The semanitcs basically tells you what the formulas mean, which are true, and which are false. Remember, the formulas are just meaningless symbols so far. For instance, you may have an equality symbol, =. You need to define the circumstances that make a formula with the equality symbol true. It's kind of difficult to give an example because, well, I haven't gone into the necessary details. I gave the definition of formulas for a language for propositional logic above, so I'll use it. A
valuation V on L (part of the semantics) is a function from the set of formulas of L to the set {T, F} of truth-values. For instance, if P and Q are formulas and V is a valuation,
1) P
V denotes the truth-value assigned to P by V (i.e. the value of V at P).
2) (~P)
V = {F iff P
V = T, T otherwise}.
3) (->PQ)
V = {F iff P
V = T and Q
V = F, T otherwise}.
Pretty simple, right?

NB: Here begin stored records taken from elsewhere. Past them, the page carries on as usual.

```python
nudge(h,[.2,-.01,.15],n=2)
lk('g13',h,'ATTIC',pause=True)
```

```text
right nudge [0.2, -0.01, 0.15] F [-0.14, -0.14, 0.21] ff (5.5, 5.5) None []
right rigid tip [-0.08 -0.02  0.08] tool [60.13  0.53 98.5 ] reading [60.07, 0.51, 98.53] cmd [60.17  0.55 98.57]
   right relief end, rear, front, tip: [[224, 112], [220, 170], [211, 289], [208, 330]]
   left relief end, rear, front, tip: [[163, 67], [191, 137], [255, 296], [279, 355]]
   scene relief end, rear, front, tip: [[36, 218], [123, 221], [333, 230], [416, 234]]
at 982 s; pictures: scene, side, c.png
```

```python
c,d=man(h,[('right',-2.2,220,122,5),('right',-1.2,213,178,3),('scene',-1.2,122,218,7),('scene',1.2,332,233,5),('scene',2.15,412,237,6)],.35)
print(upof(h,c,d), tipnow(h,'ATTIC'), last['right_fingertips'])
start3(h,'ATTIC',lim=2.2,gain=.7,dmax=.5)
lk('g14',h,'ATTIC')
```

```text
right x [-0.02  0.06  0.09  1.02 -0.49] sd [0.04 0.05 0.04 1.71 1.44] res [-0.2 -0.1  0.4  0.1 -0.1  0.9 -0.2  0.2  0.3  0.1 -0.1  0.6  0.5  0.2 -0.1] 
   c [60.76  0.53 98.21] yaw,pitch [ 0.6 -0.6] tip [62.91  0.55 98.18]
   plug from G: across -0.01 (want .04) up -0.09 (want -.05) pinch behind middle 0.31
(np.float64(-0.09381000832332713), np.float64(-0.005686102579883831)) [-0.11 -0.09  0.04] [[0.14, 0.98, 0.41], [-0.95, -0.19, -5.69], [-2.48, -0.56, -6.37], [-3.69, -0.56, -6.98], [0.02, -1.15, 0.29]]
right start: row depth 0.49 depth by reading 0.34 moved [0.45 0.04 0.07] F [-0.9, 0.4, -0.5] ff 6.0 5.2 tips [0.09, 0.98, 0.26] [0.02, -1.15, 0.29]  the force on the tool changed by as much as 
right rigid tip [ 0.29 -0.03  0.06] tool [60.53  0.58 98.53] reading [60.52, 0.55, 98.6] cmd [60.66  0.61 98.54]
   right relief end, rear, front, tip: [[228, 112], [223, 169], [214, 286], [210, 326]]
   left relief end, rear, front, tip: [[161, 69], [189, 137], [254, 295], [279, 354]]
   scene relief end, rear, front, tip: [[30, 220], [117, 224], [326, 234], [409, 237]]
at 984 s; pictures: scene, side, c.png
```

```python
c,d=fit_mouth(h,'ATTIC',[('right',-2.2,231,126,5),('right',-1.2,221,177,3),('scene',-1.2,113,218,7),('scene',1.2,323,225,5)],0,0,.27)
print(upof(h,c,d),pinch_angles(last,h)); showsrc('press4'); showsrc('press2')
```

So you will want to choose your inference rules so that truth is preserved. That is, rules such that if the hypotheses are all true, then the conclusion is also true. Make sense? That way, if you choose axioms that are true, and have truth-preserving inference rules, all of your theorems will be true! That meaningless, mechanical manipulation of symbols that happens with the calculus results in a collection of true statements.
Well, again, it's more complicated for more complicated systems. The valuations are not so simple, and things that worked for propositional logic, like truth tables, don't work anymore.
I can go into more detail about something if you're interested. You can see a calculus for propositional logic (this one has no axioms)
here, to get the idea.
Are you starting to see how it's all built up?
Another part of the semantics for more complicated languages is a structure (or interpretation).
A mathematical structure S consists of:
1) A non-empty set U, called the universe or domain of S; The members of U are called the individuals of S;
2) A set of basic operations on U;
3) A non-empty set of basic relations on U.
An example:
1) the individuals are natural numbers, U = {0, 1, 2, 3, ...};
2) the four basic operations are the designated individual 0, the unary operation s, which assigns to each number n its immediate successor, and two binary operations + and *, which assign to each pair of numbers their sum and product, respectively;
3) the only basic relation is the identity relation {(n, n) : n is in U}.
The connection between the language L and the operations and relations can be seen in the categories I listed above. You have predicate and function symbols in your language. In defining a structure on L, i.e., what the language "means", the predicate symbols become relations and the function symbols become operations and constants.